Starting this evening, the New Market Rebels will play the Woodstock River Bandits in Valley League action three times this week. It seems only appropriate then, to present the following nugget, mined from the archives of the Northern Virginia Daily, concerning a contest between the Woodstock Rotarians and the Woodstock Athletic Club. I found this gem while conducting research for Shenandoah Summer: Safe at Home in New Market, Virginia. Penned by one W. B. Allen for the May 25, 1933 edition, this account is clear illustration that they just don't write 'em like they used to!
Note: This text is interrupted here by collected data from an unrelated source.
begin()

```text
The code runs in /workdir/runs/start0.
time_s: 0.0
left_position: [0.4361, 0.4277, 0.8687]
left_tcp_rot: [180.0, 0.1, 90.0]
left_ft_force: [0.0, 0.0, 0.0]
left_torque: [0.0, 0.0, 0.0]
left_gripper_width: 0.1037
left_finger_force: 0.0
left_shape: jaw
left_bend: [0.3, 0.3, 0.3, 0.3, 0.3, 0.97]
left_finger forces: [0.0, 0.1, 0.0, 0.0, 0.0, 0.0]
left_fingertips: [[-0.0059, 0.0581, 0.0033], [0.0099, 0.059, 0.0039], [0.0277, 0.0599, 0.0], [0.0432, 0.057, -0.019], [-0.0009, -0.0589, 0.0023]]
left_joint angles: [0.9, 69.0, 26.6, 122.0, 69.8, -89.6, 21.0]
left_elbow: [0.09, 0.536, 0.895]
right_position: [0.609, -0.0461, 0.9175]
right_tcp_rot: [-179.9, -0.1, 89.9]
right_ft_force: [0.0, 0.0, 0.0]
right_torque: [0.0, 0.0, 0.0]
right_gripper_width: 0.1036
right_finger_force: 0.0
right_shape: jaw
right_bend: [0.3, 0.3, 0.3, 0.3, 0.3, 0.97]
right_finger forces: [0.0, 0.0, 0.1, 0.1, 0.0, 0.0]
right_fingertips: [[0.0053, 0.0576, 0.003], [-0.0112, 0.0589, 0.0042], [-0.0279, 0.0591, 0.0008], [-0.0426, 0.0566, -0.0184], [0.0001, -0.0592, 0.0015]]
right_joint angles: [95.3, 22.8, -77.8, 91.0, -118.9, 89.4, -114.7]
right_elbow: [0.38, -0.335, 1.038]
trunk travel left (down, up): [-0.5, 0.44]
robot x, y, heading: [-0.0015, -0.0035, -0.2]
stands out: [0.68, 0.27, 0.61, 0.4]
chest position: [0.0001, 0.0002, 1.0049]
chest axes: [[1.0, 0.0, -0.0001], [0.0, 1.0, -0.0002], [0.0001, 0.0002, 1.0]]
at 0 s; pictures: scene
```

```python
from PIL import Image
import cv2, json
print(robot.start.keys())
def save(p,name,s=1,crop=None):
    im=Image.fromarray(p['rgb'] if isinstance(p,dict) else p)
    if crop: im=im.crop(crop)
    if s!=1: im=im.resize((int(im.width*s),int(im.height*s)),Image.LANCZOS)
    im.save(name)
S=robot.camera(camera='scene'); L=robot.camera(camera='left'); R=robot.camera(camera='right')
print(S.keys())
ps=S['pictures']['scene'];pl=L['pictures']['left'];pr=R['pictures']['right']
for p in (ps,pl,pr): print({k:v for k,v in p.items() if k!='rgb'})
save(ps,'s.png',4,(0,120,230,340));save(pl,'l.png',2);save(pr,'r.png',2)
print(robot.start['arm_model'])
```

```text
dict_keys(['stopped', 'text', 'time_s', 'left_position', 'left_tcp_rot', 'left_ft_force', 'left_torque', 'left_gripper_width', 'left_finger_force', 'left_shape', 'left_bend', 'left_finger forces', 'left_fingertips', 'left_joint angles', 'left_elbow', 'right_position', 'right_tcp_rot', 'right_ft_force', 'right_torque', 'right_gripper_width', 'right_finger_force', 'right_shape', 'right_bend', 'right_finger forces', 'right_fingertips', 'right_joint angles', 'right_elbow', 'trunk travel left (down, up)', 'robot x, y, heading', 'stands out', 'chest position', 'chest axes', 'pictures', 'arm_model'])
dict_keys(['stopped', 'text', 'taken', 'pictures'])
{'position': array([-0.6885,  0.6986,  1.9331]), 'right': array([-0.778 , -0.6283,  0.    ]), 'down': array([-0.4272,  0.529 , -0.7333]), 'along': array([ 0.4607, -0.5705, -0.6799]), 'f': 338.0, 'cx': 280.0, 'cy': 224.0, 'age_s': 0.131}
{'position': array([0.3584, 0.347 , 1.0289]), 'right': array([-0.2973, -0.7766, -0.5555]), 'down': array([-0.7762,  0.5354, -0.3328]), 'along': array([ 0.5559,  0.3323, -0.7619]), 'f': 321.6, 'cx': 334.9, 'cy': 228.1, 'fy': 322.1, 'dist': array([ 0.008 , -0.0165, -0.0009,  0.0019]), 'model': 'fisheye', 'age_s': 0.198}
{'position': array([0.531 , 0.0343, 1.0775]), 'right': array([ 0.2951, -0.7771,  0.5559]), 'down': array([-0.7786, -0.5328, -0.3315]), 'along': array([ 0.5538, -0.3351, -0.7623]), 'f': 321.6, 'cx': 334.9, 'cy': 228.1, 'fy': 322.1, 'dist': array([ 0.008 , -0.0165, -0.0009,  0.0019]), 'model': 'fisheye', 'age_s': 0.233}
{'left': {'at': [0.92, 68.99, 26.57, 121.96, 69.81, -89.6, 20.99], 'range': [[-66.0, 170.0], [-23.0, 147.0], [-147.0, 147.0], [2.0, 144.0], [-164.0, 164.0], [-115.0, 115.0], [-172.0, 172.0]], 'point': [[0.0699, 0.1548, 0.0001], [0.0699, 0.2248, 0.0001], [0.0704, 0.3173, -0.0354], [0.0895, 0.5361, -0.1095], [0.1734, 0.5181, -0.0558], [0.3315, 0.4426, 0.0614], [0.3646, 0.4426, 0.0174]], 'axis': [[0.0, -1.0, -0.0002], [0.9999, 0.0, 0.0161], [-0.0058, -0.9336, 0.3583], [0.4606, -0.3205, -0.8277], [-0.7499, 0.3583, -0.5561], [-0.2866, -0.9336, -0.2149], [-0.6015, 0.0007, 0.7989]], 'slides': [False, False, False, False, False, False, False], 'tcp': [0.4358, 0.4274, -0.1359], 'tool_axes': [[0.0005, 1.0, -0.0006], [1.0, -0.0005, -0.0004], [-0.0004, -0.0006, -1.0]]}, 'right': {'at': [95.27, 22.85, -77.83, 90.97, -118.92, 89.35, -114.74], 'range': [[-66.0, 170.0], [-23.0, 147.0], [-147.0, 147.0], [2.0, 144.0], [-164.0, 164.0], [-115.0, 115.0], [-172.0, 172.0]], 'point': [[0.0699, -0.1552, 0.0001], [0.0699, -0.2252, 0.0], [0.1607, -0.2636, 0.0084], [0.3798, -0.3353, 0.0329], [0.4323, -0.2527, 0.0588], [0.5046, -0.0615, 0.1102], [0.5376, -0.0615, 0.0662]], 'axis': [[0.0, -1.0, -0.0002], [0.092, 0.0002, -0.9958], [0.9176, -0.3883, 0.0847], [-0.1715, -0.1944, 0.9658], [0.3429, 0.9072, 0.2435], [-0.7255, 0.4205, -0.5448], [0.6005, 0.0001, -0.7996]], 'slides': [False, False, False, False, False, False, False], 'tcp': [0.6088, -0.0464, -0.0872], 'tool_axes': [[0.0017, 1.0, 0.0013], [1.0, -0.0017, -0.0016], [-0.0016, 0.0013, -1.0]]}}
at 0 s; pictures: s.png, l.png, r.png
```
The score was 4-3 in favor of the Woodstock Rotarians against the Woodstock Athletic Club in a hot game of baseball played on Seibert Field in Woodstock yesterday. And when we say hot, we mean thermometrically and temperamentally caloric, for the sun beat down pitilessly on the quasi-decrepit players of other years and caused plays which would make Connie Mack enter a monastery. It was a good game however, with plenty of thrills from long drives toward the cemetery which was the deadline, to the bursted pants of Third Baseman Rotarian Tavenner and the attempts to retrieve the pill by Rotarian Ott Pence, whose movements were as pachydermic as they were graceful . . . Johnny Luther Lytton, who knows more about baseball than Mugsy McGraw, and whose vocabulary was acquired outside of a Sunday School, with B. W. Coffman umpired the game.
I'm not sure that we conclude anything about how baseball was played in 1933, but it is obvious that the fans of that era had a much better vocabulary than we do!
"...quasi-decrepit players of other years..."---what a classic! I'm going to quest for moments to use that little gem!